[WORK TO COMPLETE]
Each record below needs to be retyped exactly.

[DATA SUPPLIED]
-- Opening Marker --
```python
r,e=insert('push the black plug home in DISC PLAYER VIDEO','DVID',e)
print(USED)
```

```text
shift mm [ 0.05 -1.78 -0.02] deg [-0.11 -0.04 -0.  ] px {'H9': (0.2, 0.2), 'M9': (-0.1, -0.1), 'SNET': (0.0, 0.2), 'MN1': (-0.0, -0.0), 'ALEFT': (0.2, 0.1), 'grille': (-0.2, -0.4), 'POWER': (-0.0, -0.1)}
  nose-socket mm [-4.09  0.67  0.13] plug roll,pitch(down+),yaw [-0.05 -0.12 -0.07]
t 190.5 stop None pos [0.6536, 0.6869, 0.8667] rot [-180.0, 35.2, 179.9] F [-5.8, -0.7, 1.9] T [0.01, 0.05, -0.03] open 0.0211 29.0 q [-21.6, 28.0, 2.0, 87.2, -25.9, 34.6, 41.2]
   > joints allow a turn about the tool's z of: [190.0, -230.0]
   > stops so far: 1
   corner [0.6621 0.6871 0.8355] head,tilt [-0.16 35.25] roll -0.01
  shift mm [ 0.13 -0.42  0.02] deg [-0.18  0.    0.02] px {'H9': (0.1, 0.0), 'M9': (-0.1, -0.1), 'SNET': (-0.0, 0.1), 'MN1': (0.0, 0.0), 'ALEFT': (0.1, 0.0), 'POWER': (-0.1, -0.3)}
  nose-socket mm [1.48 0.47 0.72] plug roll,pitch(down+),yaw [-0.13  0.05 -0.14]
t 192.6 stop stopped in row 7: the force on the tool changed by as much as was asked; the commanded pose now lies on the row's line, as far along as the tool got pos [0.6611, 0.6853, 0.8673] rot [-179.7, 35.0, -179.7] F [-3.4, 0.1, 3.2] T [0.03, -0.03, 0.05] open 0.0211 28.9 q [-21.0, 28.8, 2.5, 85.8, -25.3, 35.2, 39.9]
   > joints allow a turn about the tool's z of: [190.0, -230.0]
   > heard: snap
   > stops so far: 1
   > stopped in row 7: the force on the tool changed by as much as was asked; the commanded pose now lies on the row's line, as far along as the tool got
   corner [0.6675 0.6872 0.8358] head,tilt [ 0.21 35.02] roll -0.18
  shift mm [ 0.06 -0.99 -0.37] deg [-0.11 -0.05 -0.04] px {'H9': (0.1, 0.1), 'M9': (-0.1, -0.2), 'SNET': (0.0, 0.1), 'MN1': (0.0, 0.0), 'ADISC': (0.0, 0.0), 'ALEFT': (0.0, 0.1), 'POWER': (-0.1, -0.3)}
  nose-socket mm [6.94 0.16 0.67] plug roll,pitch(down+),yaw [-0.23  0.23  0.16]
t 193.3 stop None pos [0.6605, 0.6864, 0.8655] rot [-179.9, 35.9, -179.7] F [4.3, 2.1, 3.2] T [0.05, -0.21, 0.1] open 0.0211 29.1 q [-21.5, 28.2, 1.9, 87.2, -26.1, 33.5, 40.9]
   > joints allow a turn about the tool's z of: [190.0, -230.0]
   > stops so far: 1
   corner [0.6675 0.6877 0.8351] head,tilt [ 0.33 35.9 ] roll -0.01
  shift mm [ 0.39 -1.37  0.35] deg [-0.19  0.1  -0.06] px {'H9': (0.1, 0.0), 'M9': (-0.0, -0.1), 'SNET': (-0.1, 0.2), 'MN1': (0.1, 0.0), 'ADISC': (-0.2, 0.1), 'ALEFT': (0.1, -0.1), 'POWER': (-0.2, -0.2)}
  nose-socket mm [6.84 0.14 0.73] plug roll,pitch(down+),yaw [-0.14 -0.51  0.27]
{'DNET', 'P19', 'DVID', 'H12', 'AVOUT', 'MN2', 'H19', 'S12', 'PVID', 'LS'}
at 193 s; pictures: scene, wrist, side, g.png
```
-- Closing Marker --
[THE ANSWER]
```python
r,e=insert('push the black plug home in DISC PLAYER VIDEO','DVID',e)
print(USED)
```

```text
shift mm [ 0.05 -1.78 -0.02] deg [-0.11 -0.04 -0.  ] px {'H9': (0.2, 0.2), 'M9': (-0.1, -0.1), 'SNET': (0.0, 0.2), 'MN1': (-0.0, -0.0), 'ALEFT': (0.2, 0.1), 'grille': (-0.2, -0.4), 'POWER': (-0.0, -0.1)}
  nose-socket mm [-4.09  0.67  0.13] plug roll,pitch(down+),yaw [-0.05 -0.12 -0.07]
t 190.5 stop None pos [0.6536, 0.6869, 0.8667] rot [-180.0, 35.2, 179.9] F [-5.8, -0.7, 1.9] T [0.01, 0.05, -0.03] open 0.0211 29.0 q [-21.6, 28.0, 2.0, 87.2, -25.9, 34.6, 41.2]
   > joints allow a turn about the tool's z of: [190.0, -230.0]
   > stops so far: 1
   corner [0.6621 0.6871 0.8355] head,tilt [-0.16 35.25] roll -0.01
  shift mm [ 0.13 -0.42  0.02] deg [-0.18  0.    0.02] px {'H9': (0.1, 0.0), 'M9': (-0.1, -0.1), 'SNET': (-0.0, 0.1), 'MN1': (0.0, 0.0), 'ALEFT': (0.1, 0.0), 'POWER': (-0.1, -0.3)}
  nose-socket mm [1.48 0.47 0.72] plug roll,pitch(down+),yaw [-0.13  0.05 -0.14]
t 192.6 stop stopped in row 7: the force on the tool changed by as much as was asked; the commanded pose now lies on the row's line, as far along as the tool got pos [0.6611, 0.6853, 0.8673] rot [-179.7, 35.0, -179.7] F [-3.4, 0.1, 3.2] T [0.03, -0.03, 0.05] open 0.0211 28.9 q [-21.0, 28.8, 2.5, 85.8, -25.3, 35.2, 39.9]
   > joints allow a turn about the tool's z of: [190.0, -230.0]
   > heard: snap
   > stops so far: 1
   > stopped in row 7: the force on the tool changed by as much as was asked; the commanded pose now lies on the row's line, as far along as the tool got
   corner [0.6675 0.6872 0.8358] head,tilt [ 0.21 35.02] roll -0.18
  shift mm [ 0.06 -0.99 -0.37] deg [-0.11 -0.05 -0.04] px {'H9': (0.1, 0.1), 'M9': (-0.1, -0.2), 'SNET': (0.0, 0.1), 'MN1': (0.0, 0.0), 'ADISC': (0.0, 0.0), 'ALEFT': (0.0, 0.1), 'POWER': (-0.1, -0.3)}
  nose-socket mm [6.94 0.16 0.67] plug roll,pitch(down+),yaw [-0.23  0.23  0.16]
t 193.3 stop None pos [0.6605, 0.6864, 0.8655] rot [-179.9, 35.9, -179.7] F [4.3, 2.1, 3.2] T [0.05, -0.21, 0.1] open 0.0211 29.1 q [-21.5, 28.2, 1.9, 87.2, -26.1, 33.5, 40.9]
   > joints allow a turn about the tool's z of: [190.0, -230.0]
   > stops so far: 1
   corner [0.6675 0.6877 0.8351] head,tilt [ 0.33 35.9 ] roll -0.01
  shift mm [ 0.39 -1.37  0.35] deg [-0.19  0.1  -0.06] px {'H9': (0.1, 0.0), 'M9': (-0.0, -0.1), 'SNET': (-0.1, 0.2), 'MN1': (0.1, 0.0), 'ADISC': (-0.2, 0.1), 'ALEFT': (0.1, -0.1), 'POWER': (-0.2, -0.2)}
  nose-socket mm [6.84 0.14 0.73] plug roll,pitch(down+),yaw [-0.14 -0.51  0.27]
{'DNET', 'P19', 'DVID', 'H12', 'AVOUT', 'MN2', 'H19', 'S12', 'PVID', 'LS'}
at 193 s; pictures: scene, wrist, side, g.png
```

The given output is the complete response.